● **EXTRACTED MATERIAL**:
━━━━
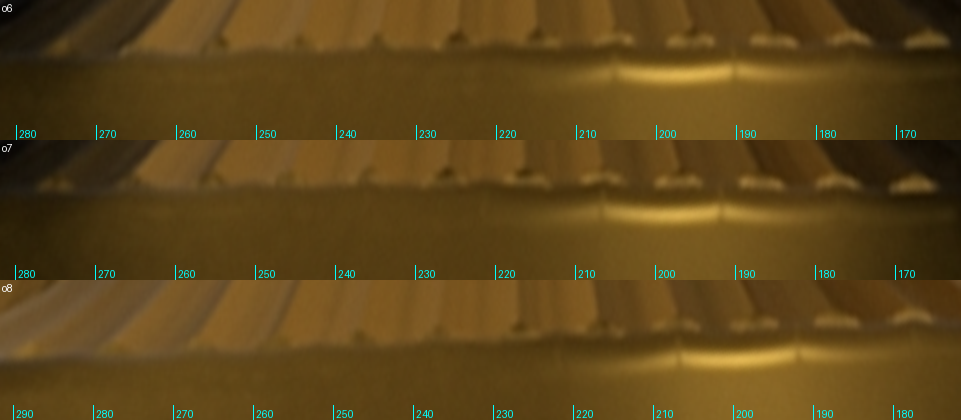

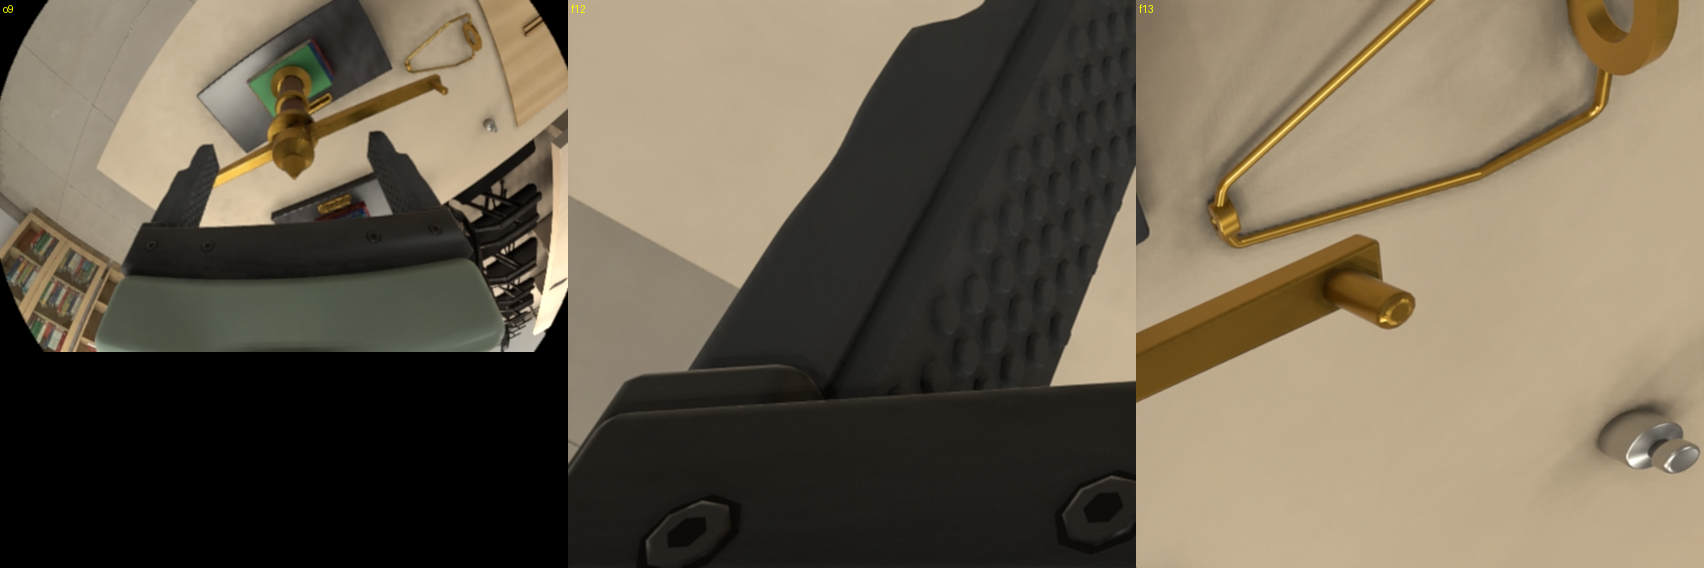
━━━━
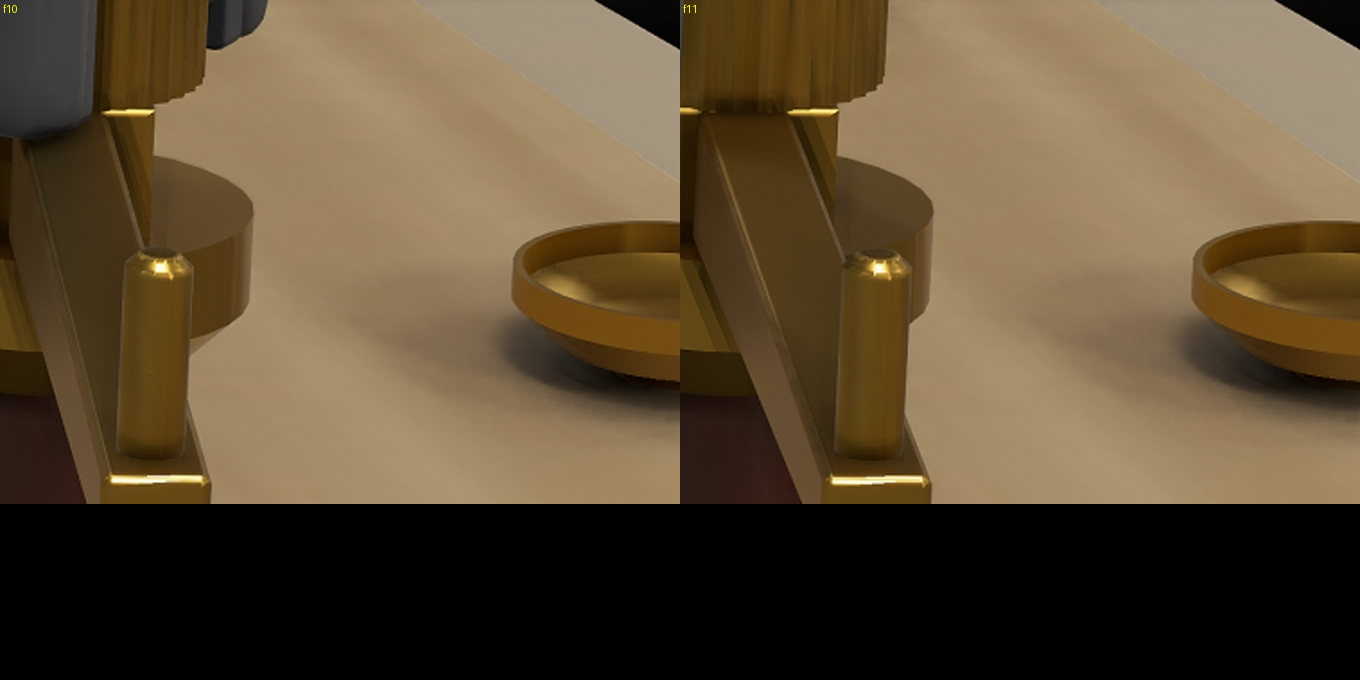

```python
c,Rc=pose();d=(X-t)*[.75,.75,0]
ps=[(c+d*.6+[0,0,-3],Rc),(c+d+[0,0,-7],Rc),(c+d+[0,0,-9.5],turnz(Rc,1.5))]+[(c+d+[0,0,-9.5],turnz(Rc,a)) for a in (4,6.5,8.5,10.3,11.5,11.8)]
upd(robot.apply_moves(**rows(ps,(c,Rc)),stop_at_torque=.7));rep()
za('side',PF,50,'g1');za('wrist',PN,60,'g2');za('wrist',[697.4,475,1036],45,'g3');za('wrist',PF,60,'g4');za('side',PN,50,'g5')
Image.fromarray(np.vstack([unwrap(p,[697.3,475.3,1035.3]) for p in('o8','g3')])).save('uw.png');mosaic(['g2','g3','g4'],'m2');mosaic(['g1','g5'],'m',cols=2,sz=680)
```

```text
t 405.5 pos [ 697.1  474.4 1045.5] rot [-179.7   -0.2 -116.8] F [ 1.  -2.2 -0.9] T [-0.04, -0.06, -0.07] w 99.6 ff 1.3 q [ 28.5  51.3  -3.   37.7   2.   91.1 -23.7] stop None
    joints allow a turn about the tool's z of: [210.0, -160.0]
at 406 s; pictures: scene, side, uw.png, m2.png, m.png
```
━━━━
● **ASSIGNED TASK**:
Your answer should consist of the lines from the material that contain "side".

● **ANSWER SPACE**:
za('side',PF,50,'g1');za('wrist',PN,60,'g2');za('wrist',[697.4,475,1036],45,'g3');za('wrist',PF,60,'g4');za('side',PN,50,'g5')
at 406 s; pictures: scene, side, uw.png, m2.png, m.png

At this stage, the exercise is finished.